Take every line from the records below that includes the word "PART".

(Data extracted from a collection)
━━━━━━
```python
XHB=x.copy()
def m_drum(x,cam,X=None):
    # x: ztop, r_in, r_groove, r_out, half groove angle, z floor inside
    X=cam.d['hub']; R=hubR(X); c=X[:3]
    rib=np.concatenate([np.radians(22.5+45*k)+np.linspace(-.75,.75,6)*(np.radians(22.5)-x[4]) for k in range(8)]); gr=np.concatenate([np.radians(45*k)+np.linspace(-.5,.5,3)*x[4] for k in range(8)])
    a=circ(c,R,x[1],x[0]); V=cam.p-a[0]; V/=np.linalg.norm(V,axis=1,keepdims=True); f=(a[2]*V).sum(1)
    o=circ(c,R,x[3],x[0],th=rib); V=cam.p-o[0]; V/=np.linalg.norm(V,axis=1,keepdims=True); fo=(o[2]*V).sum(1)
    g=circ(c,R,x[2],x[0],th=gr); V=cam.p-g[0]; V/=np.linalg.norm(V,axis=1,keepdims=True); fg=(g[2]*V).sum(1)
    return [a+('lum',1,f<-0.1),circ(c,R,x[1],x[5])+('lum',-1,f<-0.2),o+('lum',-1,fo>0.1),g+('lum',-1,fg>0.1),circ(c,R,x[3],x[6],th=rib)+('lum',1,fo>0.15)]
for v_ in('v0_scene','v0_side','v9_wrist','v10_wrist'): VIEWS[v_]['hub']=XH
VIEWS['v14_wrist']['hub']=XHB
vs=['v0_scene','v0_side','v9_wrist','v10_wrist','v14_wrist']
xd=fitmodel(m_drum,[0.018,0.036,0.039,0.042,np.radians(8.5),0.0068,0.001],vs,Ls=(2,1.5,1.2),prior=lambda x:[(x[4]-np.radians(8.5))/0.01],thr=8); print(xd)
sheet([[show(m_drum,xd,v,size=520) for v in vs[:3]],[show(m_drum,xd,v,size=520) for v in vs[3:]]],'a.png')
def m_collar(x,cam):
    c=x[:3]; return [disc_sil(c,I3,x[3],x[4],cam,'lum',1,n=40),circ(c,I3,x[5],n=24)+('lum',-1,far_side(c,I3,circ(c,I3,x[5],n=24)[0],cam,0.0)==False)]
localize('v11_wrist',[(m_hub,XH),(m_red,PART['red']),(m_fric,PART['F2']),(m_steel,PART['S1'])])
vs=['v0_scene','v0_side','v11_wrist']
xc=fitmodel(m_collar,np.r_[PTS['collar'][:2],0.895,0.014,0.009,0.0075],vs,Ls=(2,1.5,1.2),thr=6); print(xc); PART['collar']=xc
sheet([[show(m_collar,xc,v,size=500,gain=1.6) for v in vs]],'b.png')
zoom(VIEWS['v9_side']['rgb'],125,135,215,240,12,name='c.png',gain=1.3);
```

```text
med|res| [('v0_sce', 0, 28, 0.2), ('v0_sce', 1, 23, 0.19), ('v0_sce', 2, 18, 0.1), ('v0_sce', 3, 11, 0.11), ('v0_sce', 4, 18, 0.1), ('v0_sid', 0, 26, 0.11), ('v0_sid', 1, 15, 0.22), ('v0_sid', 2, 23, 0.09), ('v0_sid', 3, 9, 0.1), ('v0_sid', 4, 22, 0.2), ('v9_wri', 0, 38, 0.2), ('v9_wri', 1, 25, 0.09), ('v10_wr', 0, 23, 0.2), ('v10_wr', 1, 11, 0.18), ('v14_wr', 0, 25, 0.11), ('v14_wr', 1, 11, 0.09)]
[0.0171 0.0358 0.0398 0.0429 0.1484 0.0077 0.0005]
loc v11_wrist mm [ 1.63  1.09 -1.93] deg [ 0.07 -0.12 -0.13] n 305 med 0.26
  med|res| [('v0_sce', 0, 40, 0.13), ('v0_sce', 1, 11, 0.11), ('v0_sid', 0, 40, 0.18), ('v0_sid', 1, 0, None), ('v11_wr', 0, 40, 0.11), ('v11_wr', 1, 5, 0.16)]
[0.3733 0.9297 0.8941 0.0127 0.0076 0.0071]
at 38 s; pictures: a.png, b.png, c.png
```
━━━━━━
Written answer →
localize('v11_wrist',[(m_hub,XH),(m_red,PART['red']),(m_fric,PART['F2']),(m_steel,PART['S1'])])
xc=fitmodel(m_collar,np.r_[PTS['collar'][:2],0.895,0.014,0.009,0.0075],vs,Ls=(2,1.5,1.2),thr=6); print(xc); PART['collar']=xc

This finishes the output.